ADSBExchange operates a receiver network similar to FlightRadar24 but with a focus on uncensored data: it does not filter military or government aircraft at the request of operators, making it popular among aviation enthusiasts [13]. Its data is available through a free API and a JSON feed.
Academic research on ADS-B has focused on security vulnerabilities (spoofing and injection attacks) [14], multilateration for non-ADS-B aircraft [15], and large-scale data analysis using OpenSky's historical dataset [16]. Our work differs in its emphasis on the complete system design from RF reception through web delivery, providing a practical reference for building ADS-B receiving stations.
We have presented a complete ADS-B aircraft tracking system built from low-cost RTL-SDR hardware and open-source software. The system demonstrates that commodity SDR receivers, combined with well-designed decoding and storage pipelines, can provide real-time air traffic surveillance with coverage extending 200–350 km from a single receiving station. The PostgreSQL/Redis dual-store architecture achieves low-latency live data access while maintaining efficient long-term storage, and the Flask API provides a clean interface for both web visualization and programmatic data access.
Several directions for future work present themselves:
Multi-receiver network. Deploying additional receivers at geographically diverse locations would extend coverage and enable multilateration (MLAT) of non-ADS-B aircraft. MLAT computes aircraft position from the time difference of arrival (TDOA) of Mode S messages at multiple receivers, providing surveillance of aircraft that only have Mode S transponders without ADS-B Out capability. A network of 3–5 receivers spaced 50–100 km apart could provide MLAT coverage over a significant area with position accuracy on the order of 100–500 m [15].
Machine learning–based anomaly detection. The large volume of historical position data enables training of anomaly detection models that identify unusual flight patterns. Potential applications include detection of emergency situations (unexpected altitude changes, deviations from filed routes), airspace violations, and transponder malfunctions. Approaches include autoencoder-based models that learn normal flight patterns and flag deviations, as well as supervised classifiers trained on labeled incident data [16].
1090 MHz spectrum monitoring. Beyond ADS-B decoding, the SDR receiver can monitor the full 1090 MHz spectrum for anomalous transmissions that may indicate spoofing attacks or interference. The growing body of research on ADS-B security vulnerabilities [14] motivates continuous monitoring for messages with inconsistent positions, impossible velocities, or spoofed ICAO addresses.

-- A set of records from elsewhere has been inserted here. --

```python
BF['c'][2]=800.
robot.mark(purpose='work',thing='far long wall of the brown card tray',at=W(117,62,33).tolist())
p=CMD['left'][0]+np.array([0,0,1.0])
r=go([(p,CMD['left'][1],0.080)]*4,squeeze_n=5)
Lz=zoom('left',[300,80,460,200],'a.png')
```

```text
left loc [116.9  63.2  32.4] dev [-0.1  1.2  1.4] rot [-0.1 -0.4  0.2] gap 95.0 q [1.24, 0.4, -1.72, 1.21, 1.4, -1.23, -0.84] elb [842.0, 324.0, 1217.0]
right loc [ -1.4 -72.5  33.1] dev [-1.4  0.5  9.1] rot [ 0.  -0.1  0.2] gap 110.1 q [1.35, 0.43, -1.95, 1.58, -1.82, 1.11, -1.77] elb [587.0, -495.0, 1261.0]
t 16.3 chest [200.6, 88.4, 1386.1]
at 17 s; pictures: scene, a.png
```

UAT (978 MHz) reception. Adding a second SDR receiver tuned to 978 MHz would capture ADS-B messages on the UAT link, which is used primarily by general aviation aircraft in the United States. UAT messages use a different format (DO-282B) but provide the same position and identity information, increasing the completeness of the surveillance picture at lower altitudes.
GPU-accelerated decoding. Modern SDR platforms such as the Airspy R2 (20-bit ADC, 10 Msps) and the HackRF One (8-bit ADC, 20 Msps) provide wider bandwidth and higher dynamic range than the RTL-SDR. GPU-accelerated decoders could process the wider I/Q stream in real time, enabling simultaneous reception of 1090 MHz and 978 MHz from a single wideband receiver.
The ADS-B ecosystem continues to evolve with increasing equipage rates, new message types, and growing interest in open surveillance data. The system described here provides a flexible, extensible platform for real-time aircraft tracking that can grow with these developments.